Apropos of the report Yoga knows no religion (January 29), it seems some people have a problem with anything good that goes around, hence their talk of an unholy connection between yoga and religion. It’s ridiculous that a religion should deprive anyone from being healthy, as yoga is all about health and well-being. Support from a cross-section of religions proves the non-existence of an unhealthy link. In fact, the huge popularity of yoga should convince us further that practising it is also spiritually healthy.
Amrit Garg, via email
Stop shortchanging children
In her article Beg their pardon (January 30), Lalita Panicker has caught us red-handed in our hostility towards impoverished children. Our inherent apathy is a product of an acute lack of consideration towards the underprivileged. Even though female infanticide and infant mortality rates are alarmingly high, it is child labour that poses the biggest threat. It robs children of their childhood and denies them the right to go to school. India has the largest number of illiterates in the world, two-thirds of whom are girls. It’s a shame that the shoulders on which the future of the nation rests, are forced to carry such a great burden of inequity.
Gautam Chandra, via email
Lalita Panicker’s article made for great reading but one can’t agree with her closing notes, claiming that a society which neglects its children doesn’t have the right to bask in its economic glory. At the micro- level, this also applies to a majority of the upper middle-class that is so busy gloating over its economic windfall, that it often forgets to treat its children with the fondness and parental love they deserve.
Karunendra Mathur, via email
Tread cautiously on Sri Lanka
With reference to the editorial What after the LTTE? (Our Take, January 29), India needs to keep a safe distance from Sri Lanka’s internal conflict. Intervention would weaken India’s moral authority to fight against terrorism and separatism in Kashmir, one of the many crises that we are facing today. India should support Sri Lanka against the LTTE as this organisation has pioneered suicide terrorism in South Asia, claiming numerous lives. But we must be cautious for whenever we have endeavoured to help Sri Lanka, we have got our fingers burnt.
Manjunath R Goudar, Dharwad
Remedies that kill, not cure
The editorial Side-effects that could kill (Our Take, January 28), rightly highlighted the dangers associated with medical wastes that find their way into the ground water. We should remember that whatever we do to our water bodies harms us as well. Our pharmaceutical industry is also accountable to the environment, and there should be effective regulatory mechanisms to check water pollution. But the critical thing is that the lure of cheap labour and lax regulations in developing nations often take precedence over the human cost, including health risks and diseases.
Manoj Misra, Delhi
Don’t wait for US approval
In his article No more handholding, please (January 30), Bharat Karnad has remonstrated forcefully with the Government of India against leaning too much on the US for curbing Pakistan-sponsored terrorism against India.
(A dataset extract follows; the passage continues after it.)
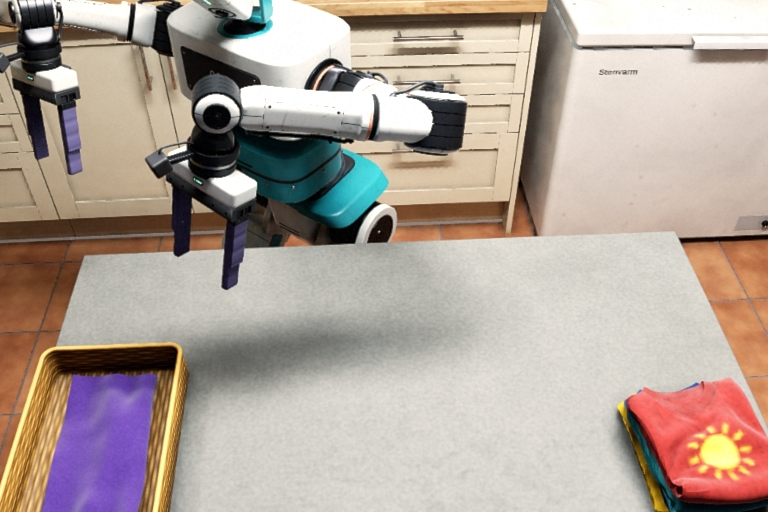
History shows that the US has never helped a country unless its own national interests are well-served by doing so. India would do well to develop its own capability against terrorism and send a strong message to Pakistan that it is not risk averse when it comes to defending its territorial integrity and its citizens against future terror attacks.
RJ Khurana, Bhopal
Don’t drink to this
The Managalore attack has been blown out of proportion. There is no dispute about the folly of those who take the law into their hands and act as a parallel force to the government. But it’s unfortunate that there are some sections who feel that the ‘pub culture’ is their birth right. In fact, it is an outlandish concept which has far-reaching and adverse consequences on a healthy society. We need to kickstart a debate on this to ensure that the youth do not fall prey to Western culture.